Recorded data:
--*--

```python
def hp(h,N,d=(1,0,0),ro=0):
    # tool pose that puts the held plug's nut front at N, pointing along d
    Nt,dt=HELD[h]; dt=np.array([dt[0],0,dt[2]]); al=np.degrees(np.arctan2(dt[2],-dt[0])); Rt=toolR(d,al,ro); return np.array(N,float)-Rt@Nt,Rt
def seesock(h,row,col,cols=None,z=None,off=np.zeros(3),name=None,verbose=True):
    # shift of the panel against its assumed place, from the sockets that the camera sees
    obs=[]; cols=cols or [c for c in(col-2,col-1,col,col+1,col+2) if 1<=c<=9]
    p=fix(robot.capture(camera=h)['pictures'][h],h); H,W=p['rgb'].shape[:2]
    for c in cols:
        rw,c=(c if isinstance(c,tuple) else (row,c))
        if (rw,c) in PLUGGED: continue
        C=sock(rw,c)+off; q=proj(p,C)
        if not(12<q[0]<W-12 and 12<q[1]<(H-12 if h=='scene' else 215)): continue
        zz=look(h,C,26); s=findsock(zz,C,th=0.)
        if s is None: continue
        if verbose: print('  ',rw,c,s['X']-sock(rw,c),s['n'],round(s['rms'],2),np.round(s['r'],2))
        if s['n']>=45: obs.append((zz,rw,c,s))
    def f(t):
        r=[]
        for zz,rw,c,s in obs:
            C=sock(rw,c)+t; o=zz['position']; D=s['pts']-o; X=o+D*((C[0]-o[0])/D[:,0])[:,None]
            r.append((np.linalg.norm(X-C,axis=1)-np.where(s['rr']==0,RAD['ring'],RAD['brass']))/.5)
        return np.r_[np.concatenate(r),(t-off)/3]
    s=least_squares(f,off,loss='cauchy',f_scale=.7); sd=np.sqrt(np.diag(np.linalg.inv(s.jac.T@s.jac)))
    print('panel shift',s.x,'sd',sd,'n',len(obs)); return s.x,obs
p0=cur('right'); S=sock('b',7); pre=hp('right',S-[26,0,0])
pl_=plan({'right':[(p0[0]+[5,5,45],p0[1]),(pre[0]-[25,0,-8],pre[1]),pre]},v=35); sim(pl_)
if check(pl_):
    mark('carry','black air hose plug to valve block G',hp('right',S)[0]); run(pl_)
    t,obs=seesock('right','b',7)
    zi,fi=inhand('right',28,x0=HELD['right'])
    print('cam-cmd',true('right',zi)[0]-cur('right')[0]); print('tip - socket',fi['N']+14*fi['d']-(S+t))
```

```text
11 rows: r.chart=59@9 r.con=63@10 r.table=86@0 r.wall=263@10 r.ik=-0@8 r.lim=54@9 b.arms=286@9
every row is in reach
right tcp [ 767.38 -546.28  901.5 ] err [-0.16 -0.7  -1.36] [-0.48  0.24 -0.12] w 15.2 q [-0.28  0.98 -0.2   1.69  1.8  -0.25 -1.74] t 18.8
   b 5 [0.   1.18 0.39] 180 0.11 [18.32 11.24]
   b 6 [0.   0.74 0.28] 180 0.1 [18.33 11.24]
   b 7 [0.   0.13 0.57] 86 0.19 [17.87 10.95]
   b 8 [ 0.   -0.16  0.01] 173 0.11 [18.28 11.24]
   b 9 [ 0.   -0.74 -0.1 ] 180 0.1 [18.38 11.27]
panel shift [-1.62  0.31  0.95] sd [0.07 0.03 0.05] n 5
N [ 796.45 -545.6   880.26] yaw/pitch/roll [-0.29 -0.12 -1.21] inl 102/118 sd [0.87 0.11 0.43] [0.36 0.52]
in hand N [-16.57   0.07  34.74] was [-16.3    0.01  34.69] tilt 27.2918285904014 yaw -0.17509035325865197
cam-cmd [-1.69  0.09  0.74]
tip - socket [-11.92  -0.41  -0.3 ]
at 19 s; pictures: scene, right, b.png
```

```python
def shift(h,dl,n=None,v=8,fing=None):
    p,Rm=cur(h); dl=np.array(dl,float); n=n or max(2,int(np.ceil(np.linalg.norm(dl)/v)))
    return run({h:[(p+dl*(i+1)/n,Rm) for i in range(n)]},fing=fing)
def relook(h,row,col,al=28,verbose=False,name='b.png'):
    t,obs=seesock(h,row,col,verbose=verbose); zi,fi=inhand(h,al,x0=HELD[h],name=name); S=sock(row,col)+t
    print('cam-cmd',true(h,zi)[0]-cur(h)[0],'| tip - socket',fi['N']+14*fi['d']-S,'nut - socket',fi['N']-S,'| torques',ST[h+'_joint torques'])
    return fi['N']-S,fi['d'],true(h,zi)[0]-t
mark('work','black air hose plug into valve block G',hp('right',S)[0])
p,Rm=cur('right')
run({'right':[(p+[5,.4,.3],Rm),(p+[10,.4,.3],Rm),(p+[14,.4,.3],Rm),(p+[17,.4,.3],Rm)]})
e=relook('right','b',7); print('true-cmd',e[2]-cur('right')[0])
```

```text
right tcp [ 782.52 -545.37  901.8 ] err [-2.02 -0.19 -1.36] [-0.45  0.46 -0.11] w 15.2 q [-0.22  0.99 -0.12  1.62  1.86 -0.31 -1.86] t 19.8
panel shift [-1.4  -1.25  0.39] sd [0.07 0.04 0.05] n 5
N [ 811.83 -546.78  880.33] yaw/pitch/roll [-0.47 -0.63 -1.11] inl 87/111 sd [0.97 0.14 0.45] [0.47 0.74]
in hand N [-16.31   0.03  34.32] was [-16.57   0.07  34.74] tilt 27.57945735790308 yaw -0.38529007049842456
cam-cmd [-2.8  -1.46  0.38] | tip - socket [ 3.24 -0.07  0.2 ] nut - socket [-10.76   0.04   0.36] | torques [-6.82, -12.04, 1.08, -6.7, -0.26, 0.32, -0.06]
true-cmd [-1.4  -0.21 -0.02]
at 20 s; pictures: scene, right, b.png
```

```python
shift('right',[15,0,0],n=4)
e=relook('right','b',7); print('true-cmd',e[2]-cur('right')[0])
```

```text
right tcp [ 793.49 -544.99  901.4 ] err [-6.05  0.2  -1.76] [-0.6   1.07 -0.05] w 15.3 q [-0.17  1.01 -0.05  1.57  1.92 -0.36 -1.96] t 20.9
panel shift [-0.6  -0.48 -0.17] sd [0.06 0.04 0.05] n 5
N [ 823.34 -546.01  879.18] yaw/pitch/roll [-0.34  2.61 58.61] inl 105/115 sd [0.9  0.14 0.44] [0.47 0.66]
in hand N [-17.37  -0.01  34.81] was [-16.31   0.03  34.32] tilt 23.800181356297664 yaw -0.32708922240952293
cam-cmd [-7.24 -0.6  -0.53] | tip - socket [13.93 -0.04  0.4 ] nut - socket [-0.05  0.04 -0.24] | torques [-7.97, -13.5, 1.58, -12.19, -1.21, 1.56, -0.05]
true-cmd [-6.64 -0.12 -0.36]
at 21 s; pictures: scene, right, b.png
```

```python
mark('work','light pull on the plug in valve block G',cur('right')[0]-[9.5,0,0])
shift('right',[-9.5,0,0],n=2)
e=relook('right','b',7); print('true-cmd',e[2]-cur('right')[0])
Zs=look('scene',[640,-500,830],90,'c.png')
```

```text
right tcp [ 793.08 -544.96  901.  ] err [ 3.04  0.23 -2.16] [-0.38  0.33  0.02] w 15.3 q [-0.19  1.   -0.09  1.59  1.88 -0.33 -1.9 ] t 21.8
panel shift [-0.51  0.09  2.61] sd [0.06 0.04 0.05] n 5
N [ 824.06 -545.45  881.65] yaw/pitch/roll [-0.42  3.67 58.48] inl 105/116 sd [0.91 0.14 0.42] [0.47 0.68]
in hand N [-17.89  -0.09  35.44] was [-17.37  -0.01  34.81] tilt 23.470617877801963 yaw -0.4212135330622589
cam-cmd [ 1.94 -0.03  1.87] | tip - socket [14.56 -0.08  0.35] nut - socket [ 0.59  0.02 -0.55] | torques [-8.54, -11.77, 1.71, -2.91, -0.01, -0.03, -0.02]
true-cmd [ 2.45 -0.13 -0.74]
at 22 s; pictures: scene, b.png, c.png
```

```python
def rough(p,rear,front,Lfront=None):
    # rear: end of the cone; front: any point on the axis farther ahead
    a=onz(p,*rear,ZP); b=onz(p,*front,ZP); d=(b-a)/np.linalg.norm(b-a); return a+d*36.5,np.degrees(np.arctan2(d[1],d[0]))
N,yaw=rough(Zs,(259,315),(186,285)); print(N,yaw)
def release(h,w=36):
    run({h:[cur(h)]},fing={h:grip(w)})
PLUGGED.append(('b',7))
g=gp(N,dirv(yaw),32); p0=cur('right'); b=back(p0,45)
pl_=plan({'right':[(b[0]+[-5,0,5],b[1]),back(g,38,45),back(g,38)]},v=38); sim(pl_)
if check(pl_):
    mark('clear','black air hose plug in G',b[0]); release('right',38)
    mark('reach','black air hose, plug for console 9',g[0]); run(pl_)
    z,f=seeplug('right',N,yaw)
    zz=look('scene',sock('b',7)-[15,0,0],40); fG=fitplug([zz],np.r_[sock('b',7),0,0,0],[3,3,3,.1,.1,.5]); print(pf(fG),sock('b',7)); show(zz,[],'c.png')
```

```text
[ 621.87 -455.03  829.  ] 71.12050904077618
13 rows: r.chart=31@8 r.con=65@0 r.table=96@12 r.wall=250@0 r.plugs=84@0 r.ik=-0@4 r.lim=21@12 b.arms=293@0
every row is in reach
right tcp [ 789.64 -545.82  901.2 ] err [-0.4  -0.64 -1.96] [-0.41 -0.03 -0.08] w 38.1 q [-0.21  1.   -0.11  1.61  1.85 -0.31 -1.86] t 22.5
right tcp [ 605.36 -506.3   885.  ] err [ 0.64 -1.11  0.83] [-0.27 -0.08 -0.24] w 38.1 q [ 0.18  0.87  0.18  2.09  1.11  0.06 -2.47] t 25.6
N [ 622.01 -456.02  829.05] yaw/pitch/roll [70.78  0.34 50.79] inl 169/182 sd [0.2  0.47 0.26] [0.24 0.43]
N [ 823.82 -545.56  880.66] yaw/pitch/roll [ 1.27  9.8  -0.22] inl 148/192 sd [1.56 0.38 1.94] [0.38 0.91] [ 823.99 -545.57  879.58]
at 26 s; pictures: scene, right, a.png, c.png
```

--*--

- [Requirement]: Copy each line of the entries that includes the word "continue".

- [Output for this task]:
        if (rw,c) in PLUGGED: continue
        if not(12<q[0]<W-12 and 12<q[1]<(H-12 if h=='scene' else 215)): continue
        if s is None: continue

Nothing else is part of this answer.